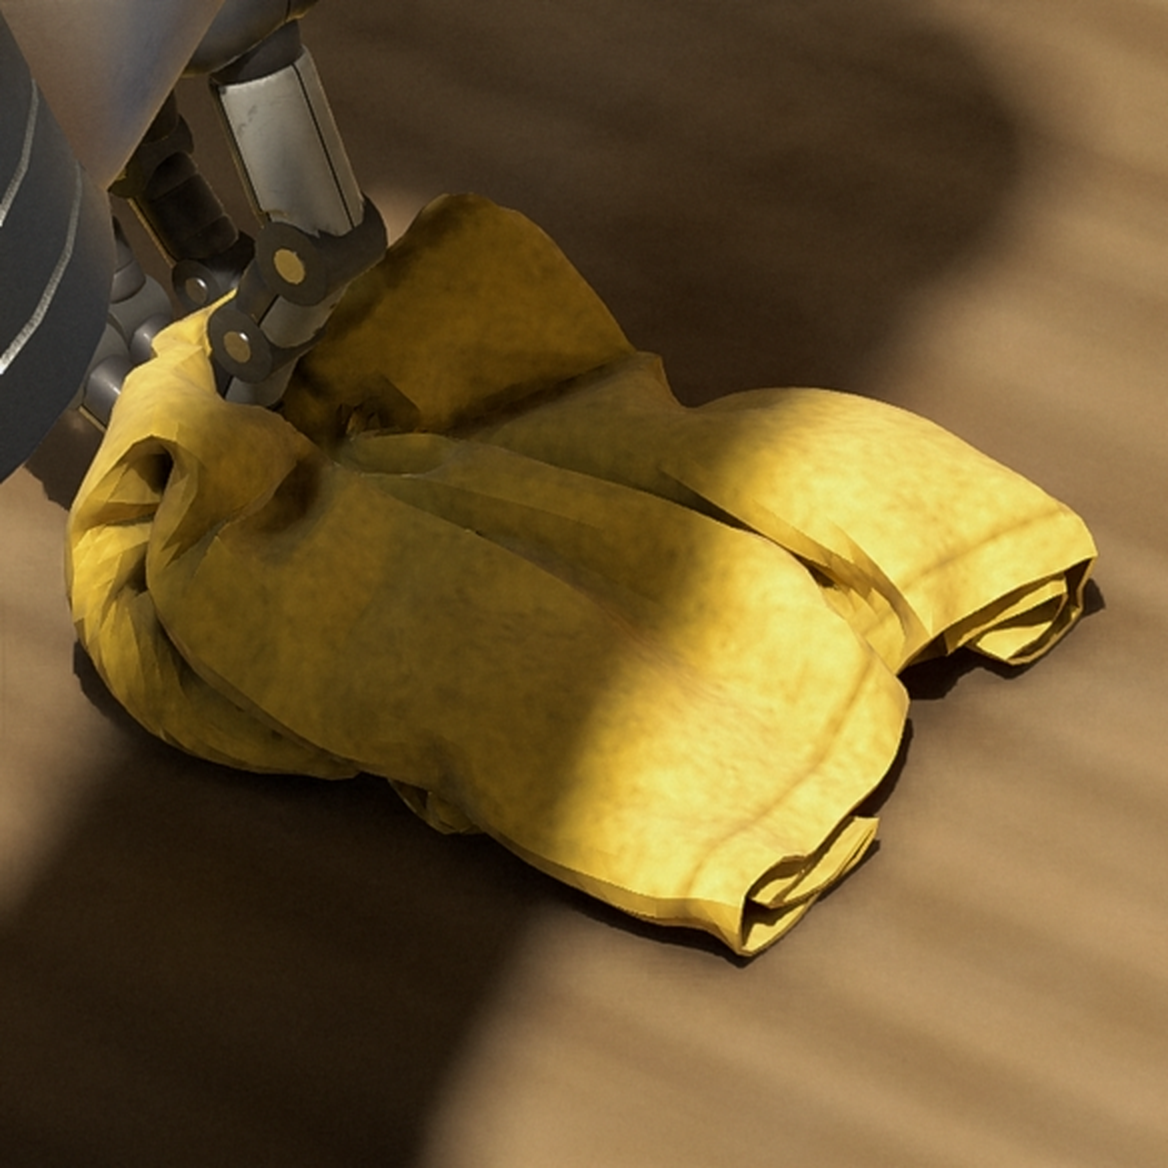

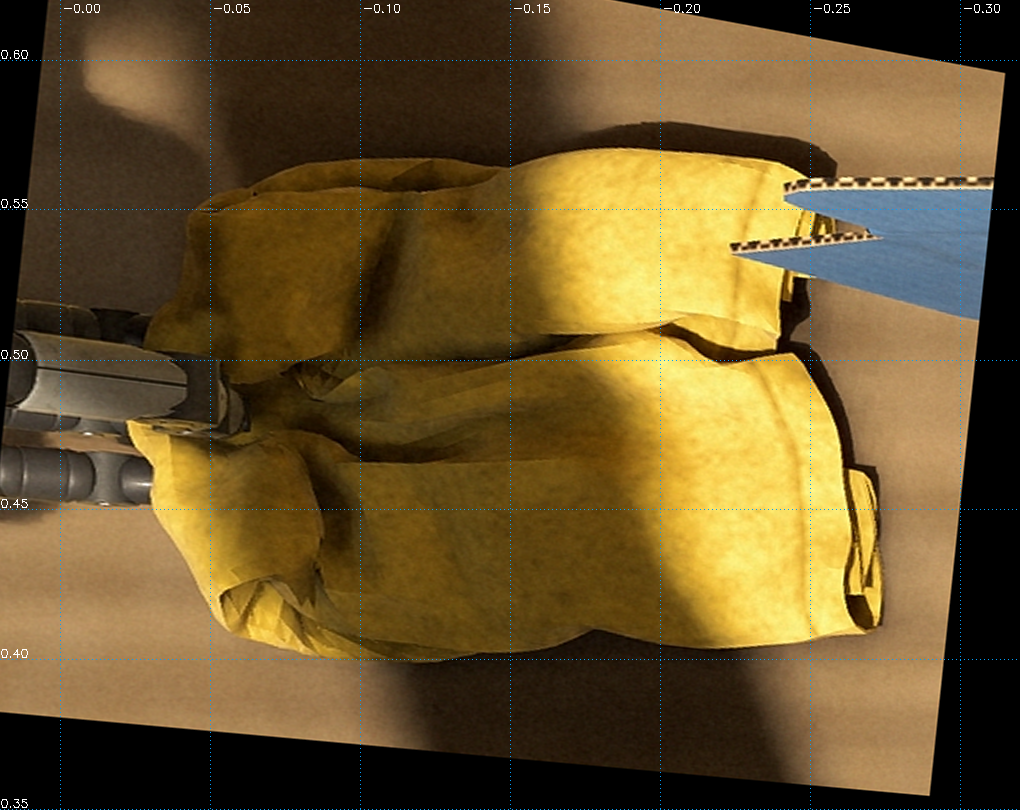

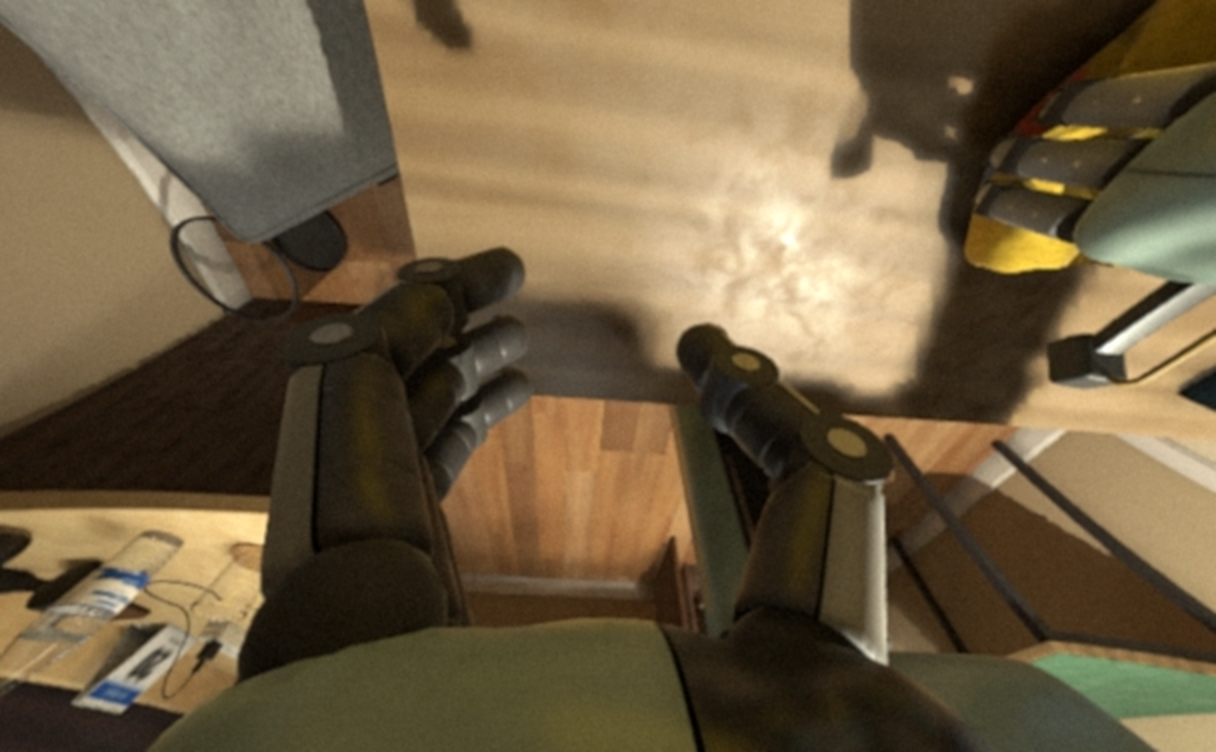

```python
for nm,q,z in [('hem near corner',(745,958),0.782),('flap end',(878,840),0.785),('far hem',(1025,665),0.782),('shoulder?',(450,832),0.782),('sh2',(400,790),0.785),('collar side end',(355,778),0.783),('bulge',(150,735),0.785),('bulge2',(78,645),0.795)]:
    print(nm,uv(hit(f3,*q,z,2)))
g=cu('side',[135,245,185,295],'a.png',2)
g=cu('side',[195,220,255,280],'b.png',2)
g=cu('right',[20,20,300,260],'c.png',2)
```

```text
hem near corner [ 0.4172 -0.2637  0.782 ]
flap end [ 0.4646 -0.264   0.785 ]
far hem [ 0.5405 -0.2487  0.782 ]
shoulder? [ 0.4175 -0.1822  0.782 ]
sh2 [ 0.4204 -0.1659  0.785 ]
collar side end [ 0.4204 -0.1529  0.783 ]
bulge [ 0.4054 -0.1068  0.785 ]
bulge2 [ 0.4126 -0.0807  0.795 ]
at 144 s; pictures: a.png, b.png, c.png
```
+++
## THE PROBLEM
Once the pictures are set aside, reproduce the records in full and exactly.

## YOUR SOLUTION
```python
for nm,q,z in [('hem near corner',(745,958),0.782),('flap end',(878,840),0.785),('far hem',(1025,665),0.782),('shoulder?',(450,832),0.782),('sh2',(400,790),0.785),('collar side end',(355,778),0.783),('bulge',(150,735),0.785),('bulge2',(78,645),0.795)]:
    print(nm,uv(hit(f3,*q,z,2)))
g=cu('side',[135,245,185,295],'a.png',2)
g=cu('side',[195,220,255,280],'b.png',2)
g=cu('right',[20,20,300,260],'c.png',2)
```

```text
hem near corner [ 0.4172 -0.2637  0.782 ]
flap end [ 0.4646 -0.264   0.785 ]
far hem [ 0.5405 -0.2487  0.782 ]
shoulder? [ 0.4175 -0.1822  0.782 ]
sh2 [ 0.4204 -0.1659  0.785 ]
collar side end [ 0.4204 -0.1529  0.783 ]
bulge [ 0.4054 -0.1068  0.785 ]
bulge2 [ 0.4126 -0.0807  0.795 ]
at 144 s; pictures: a.png, b.png, c.png
```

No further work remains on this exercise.